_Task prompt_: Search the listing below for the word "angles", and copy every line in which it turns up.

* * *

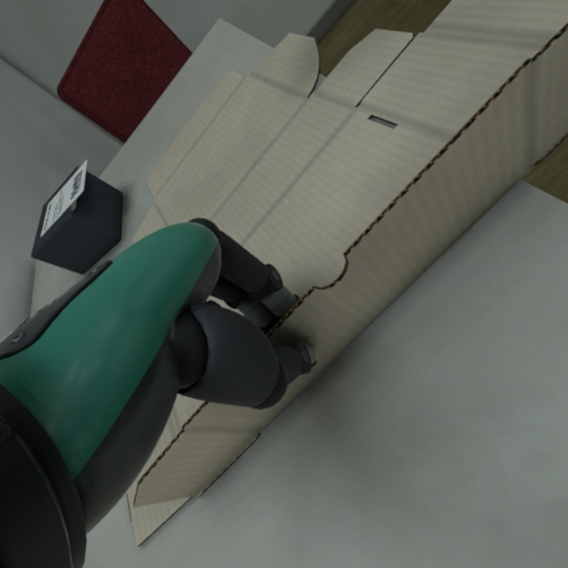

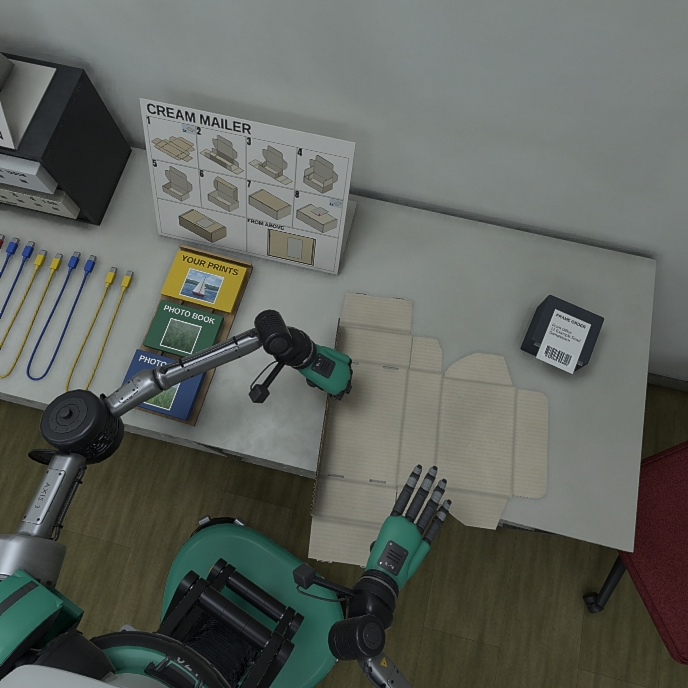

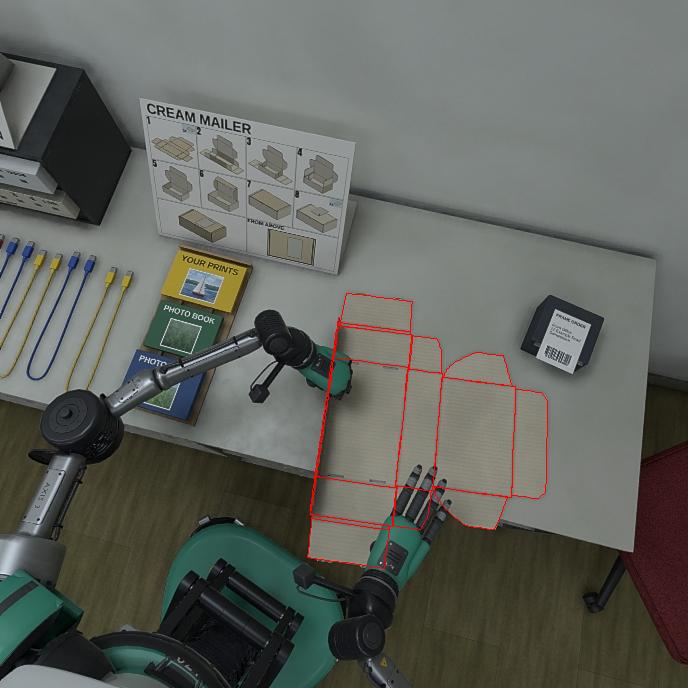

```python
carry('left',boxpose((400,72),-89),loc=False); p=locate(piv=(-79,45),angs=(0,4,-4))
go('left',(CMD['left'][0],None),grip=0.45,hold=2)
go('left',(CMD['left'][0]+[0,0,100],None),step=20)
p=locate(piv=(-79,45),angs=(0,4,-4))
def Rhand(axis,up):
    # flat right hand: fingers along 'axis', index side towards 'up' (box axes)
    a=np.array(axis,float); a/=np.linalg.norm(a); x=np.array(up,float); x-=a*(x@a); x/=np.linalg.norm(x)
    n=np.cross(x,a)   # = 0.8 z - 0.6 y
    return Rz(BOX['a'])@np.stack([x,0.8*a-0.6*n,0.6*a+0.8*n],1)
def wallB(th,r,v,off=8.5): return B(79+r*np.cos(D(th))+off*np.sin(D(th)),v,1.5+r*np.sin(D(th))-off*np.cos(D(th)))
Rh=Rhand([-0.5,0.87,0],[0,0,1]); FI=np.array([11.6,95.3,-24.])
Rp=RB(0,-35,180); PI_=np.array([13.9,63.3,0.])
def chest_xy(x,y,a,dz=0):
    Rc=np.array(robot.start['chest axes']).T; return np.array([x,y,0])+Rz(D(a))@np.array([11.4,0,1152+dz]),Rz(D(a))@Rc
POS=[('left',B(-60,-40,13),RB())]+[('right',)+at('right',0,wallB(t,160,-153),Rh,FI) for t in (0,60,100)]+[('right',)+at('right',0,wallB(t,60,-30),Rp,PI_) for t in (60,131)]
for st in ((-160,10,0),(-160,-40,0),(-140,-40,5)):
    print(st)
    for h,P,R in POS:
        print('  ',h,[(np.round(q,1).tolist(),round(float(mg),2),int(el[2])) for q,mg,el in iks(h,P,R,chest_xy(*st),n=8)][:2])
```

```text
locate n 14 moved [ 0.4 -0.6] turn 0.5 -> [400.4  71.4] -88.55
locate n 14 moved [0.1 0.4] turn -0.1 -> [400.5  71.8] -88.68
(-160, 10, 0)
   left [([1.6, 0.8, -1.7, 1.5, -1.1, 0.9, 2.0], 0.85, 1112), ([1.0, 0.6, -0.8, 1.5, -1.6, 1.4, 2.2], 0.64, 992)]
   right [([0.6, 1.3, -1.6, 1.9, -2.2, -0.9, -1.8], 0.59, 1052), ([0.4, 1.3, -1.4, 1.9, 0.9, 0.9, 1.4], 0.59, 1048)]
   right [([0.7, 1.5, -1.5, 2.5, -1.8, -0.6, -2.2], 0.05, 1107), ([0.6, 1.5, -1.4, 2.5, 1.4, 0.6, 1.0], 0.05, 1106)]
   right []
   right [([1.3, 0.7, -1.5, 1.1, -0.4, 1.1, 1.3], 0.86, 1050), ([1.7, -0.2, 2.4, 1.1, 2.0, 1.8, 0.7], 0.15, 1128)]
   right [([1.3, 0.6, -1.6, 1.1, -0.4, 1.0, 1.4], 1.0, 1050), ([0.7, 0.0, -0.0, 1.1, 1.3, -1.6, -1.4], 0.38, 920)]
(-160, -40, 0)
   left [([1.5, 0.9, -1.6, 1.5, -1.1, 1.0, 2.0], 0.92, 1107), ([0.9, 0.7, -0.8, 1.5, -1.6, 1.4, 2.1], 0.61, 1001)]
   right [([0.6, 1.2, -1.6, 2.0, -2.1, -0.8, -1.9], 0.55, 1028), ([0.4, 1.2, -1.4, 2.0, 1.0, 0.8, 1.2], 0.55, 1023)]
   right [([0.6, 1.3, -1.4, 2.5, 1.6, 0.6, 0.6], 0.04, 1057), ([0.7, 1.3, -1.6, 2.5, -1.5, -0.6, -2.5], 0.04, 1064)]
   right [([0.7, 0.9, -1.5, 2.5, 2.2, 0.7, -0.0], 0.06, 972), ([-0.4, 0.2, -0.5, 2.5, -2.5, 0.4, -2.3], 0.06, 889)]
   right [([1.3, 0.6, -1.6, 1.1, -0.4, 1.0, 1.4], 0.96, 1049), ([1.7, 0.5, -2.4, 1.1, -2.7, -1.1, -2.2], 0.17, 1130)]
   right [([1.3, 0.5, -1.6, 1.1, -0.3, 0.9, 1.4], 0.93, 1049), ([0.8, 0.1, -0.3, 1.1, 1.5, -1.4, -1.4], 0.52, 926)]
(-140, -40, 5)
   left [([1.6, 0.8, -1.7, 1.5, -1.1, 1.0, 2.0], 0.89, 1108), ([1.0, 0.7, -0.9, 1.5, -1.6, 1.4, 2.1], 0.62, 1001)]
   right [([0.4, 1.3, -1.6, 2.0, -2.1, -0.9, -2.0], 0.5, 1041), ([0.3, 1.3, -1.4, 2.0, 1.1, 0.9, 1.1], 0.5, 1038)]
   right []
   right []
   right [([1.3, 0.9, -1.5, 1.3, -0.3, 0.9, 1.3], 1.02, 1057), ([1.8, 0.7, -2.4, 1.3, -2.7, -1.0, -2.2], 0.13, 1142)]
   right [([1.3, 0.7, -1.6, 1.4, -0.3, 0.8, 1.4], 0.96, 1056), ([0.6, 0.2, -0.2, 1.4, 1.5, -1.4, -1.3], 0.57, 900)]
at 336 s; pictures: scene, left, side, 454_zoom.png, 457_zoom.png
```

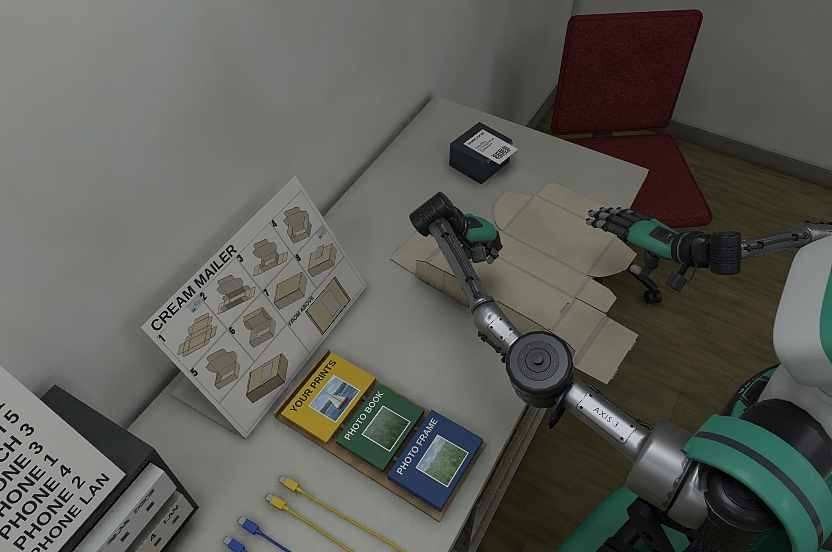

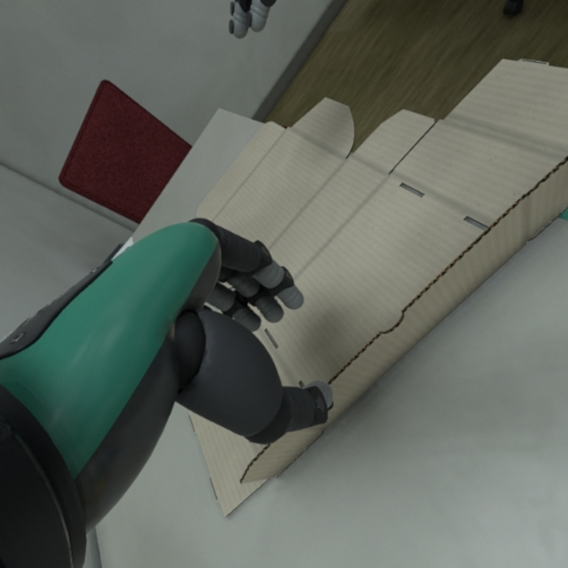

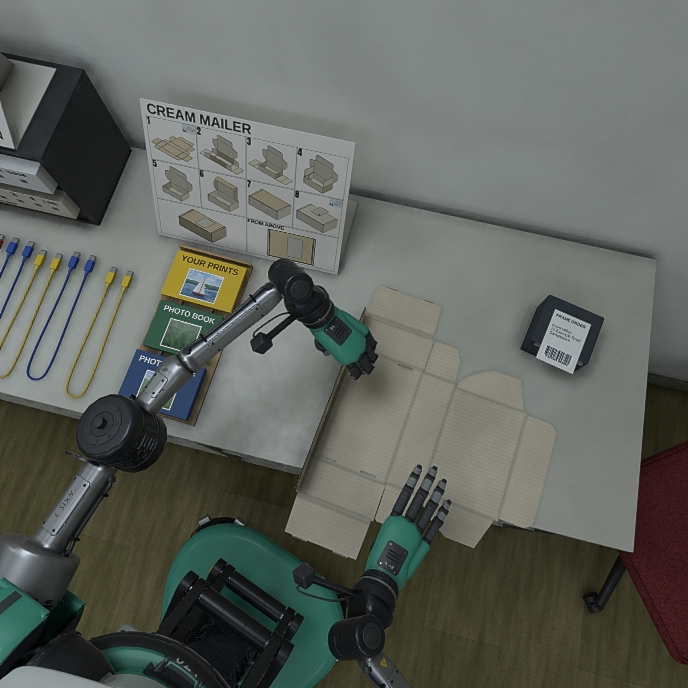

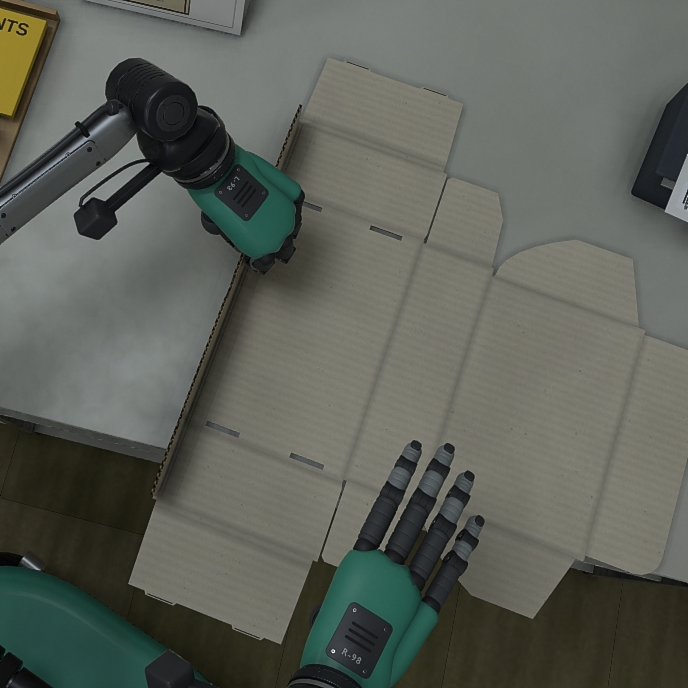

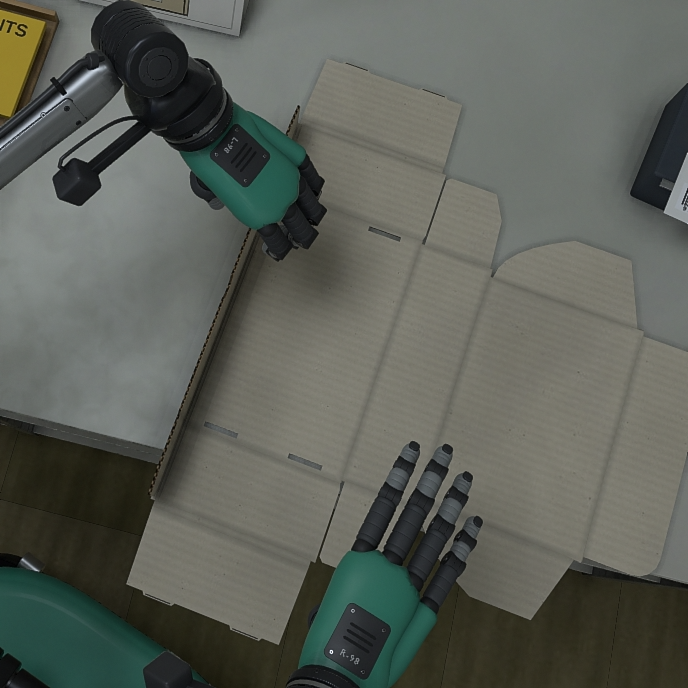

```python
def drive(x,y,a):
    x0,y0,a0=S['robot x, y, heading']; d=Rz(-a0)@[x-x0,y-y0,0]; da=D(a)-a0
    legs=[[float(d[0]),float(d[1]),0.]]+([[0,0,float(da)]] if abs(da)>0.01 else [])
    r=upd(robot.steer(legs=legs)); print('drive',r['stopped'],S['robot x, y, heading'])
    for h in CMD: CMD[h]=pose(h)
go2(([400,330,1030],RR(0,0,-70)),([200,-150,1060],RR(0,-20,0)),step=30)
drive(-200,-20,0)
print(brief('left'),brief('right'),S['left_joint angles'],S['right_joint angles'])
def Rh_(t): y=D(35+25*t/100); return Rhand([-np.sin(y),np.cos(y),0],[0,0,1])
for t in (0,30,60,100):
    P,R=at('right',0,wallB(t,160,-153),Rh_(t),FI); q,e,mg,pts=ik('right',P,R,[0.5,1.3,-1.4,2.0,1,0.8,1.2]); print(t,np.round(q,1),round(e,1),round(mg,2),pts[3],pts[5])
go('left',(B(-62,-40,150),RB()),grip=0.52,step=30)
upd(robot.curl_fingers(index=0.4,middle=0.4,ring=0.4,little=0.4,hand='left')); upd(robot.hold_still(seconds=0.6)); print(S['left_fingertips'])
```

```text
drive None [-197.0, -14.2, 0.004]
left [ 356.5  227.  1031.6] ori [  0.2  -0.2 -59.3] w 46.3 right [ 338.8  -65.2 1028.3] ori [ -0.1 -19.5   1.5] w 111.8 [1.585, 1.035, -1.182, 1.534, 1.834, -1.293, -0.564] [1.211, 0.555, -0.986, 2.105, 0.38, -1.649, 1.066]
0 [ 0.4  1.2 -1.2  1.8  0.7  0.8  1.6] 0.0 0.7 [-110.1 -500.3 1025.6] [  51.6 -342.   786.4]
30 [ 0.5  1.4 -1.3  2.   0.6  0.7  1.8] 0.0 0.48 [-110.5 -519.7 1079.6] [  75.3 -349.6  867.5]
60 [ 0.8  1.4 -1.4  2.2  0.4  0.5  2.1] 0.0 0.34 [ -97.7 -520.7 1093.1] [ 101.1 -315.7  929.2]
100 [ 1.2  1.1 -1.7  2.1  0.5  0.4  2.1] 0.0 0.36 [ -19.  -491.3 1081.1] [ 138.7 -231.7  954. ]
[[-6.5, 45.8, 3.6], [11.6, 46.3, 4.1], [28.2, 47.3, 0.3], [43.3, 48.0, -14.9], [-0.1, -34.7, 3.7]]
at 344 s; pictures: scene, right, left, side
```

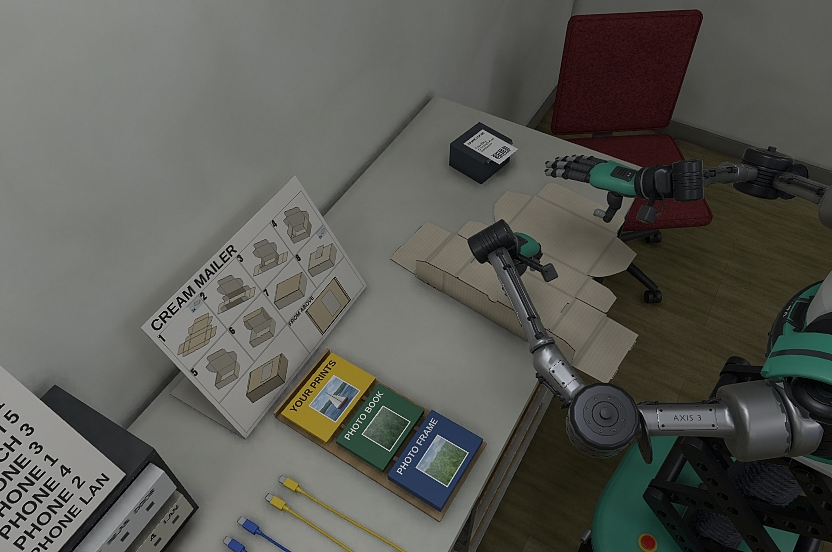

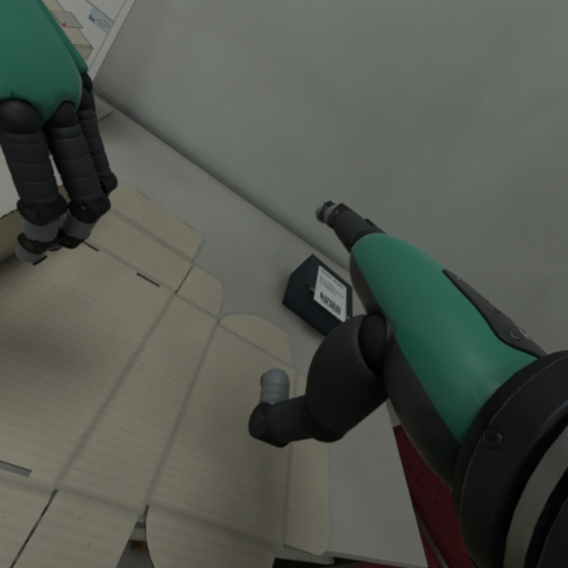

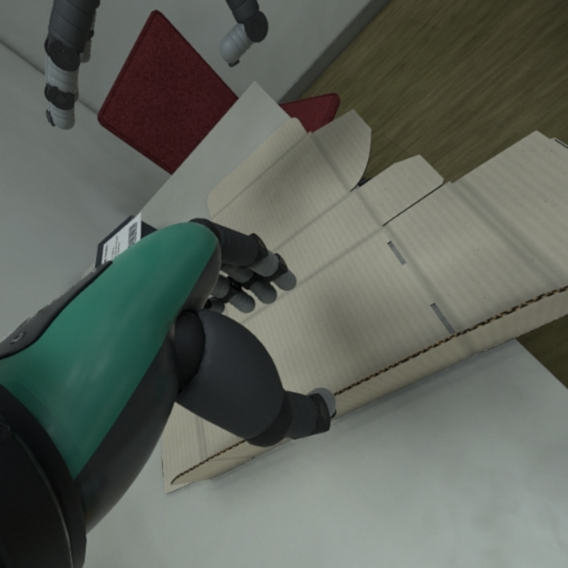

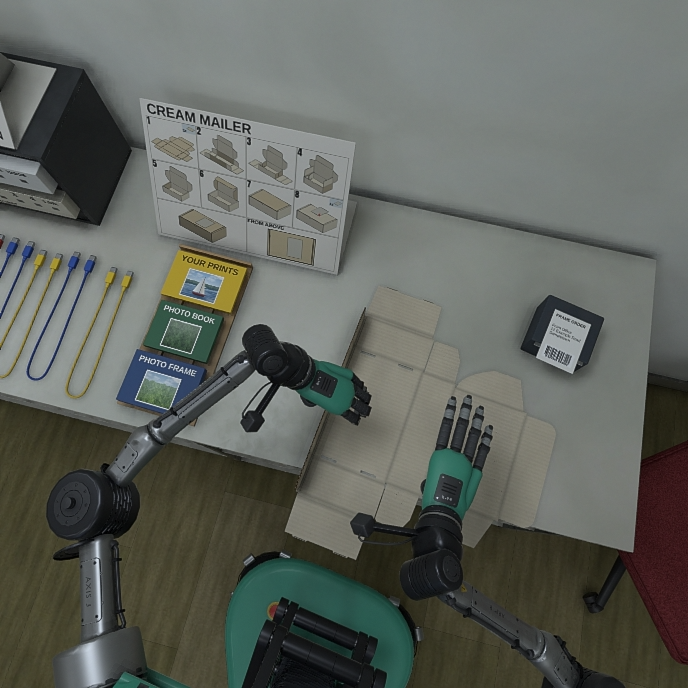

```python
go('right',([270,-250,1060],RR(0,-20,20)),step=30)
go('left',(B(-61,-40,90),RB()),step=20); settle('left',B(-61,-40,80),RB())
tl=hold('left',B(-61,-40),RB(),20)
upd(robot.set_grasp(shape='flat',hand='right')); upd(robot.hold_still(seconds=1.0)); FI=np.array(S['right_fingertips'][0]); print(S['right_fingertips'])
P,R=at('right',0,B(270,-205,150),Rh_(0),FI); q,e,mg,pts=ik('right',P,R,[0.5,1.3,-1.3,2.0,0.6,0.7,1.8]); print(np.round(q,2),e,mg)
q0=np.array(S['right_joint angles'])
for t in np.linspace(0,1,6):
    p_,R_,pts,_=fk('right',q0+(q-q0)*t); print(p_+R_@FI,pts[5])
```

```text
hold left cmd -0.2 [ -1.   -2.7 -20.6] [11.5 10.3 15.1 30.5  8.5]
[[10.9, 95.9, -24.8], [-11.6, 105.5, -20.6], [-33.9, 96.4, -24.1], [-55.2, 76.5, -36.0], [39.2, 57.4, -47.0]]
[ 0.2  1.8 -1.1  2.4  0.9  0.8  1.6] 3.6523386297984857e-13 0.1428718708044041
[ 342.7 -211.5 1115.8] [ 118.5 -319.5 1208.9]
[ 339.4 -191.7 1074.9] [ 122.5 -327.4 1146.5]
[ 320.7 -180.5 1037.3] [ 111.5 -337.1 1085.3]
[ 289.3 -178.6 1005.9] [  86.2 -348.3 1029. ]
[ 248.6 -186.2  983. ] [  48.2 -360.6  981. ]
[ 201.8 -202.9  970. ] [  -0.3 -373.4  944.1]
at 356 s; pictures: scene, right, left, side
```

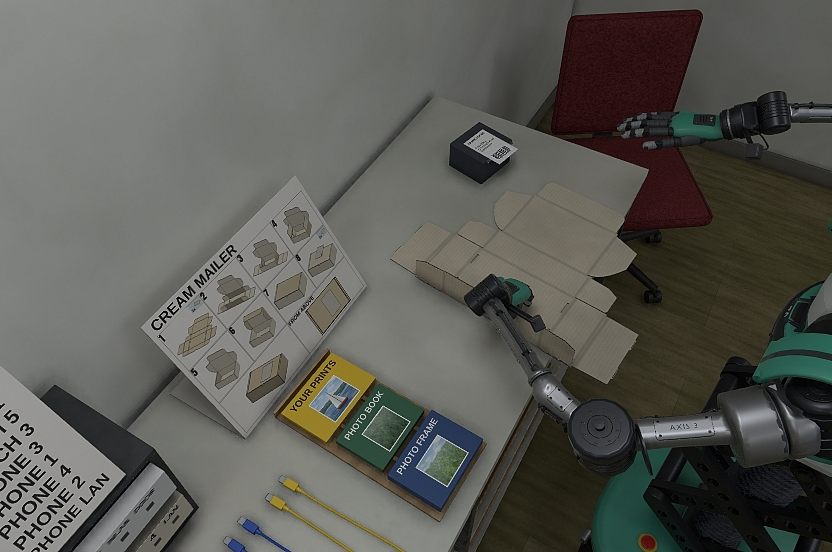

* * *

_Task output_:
print(brief('left'),brief('right'),S['left_joint angles'],S['right_joint angles'])
q0=np.array(S['right_joint angles'])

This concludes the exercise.